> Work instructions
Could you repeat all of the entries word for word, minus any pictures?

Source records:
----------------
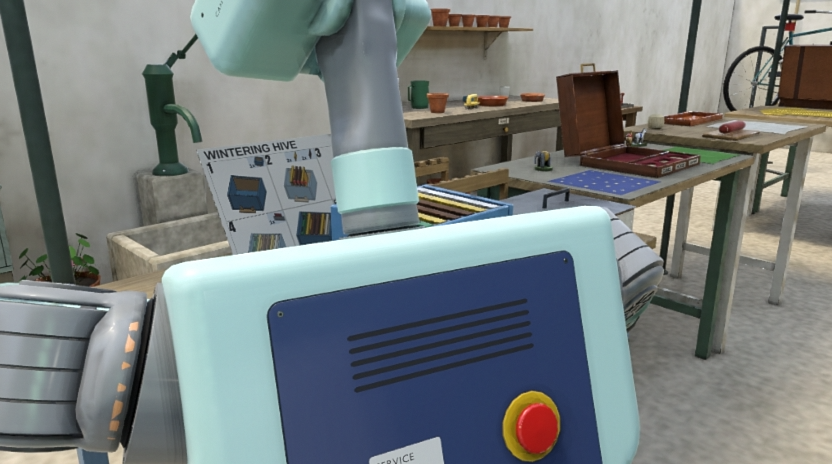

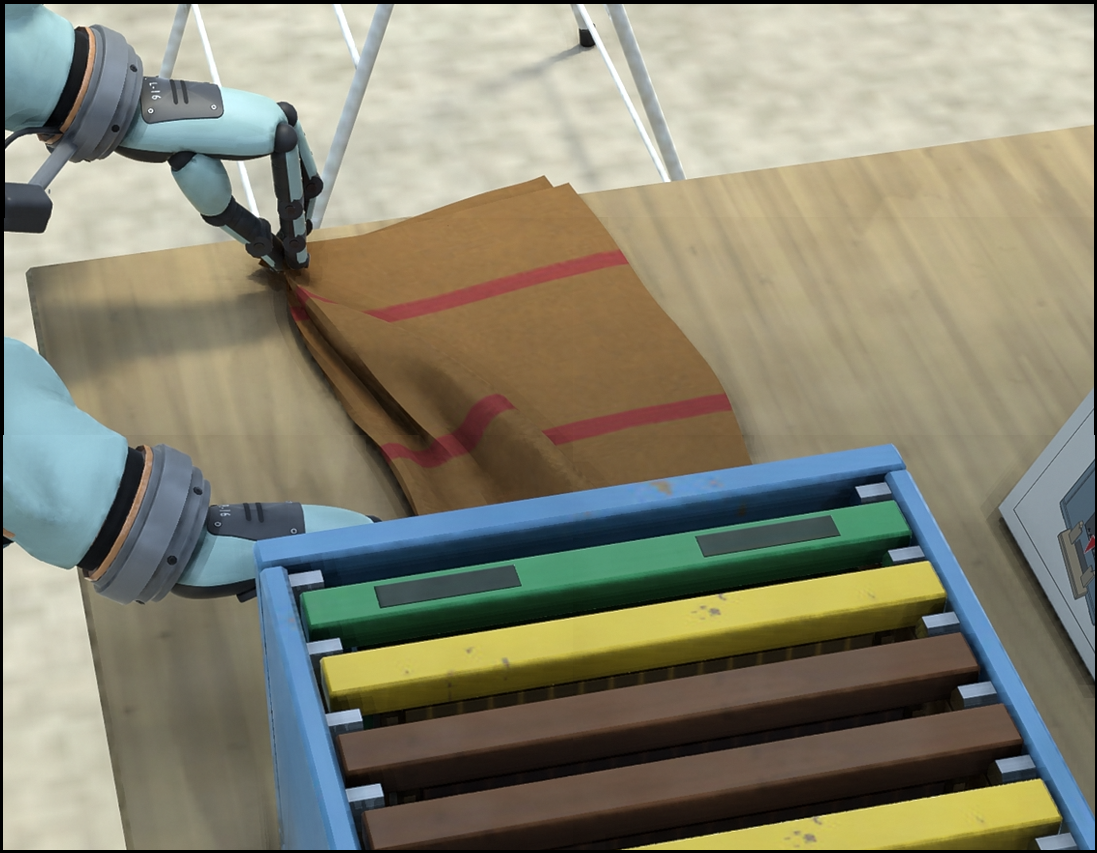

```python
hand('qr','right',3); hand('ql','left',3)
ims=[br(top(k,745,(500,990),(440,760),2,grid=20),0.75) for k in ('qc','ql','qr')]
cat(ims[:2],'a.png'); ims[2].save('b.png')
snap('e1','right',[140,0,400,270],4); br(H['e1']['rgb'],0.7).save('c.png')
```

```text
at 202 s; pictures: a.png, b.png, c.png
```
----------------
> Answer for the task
```python
hand('qr','right',3); hand('ql','left',3)
ims=[br(top(k,745,(500,990),(440,760),2,grid=20),0.75) for k in ('qc','ql','qr')]
cat(ims[:2],'a.png'); ims[2].save('b.png')
snap('e1','right',[140,0,400,270],4); br(H['e1']['rgb'],0.7).save('c.png')
```

```text
at 202 s; pictures: a.png, b.png, c.png
```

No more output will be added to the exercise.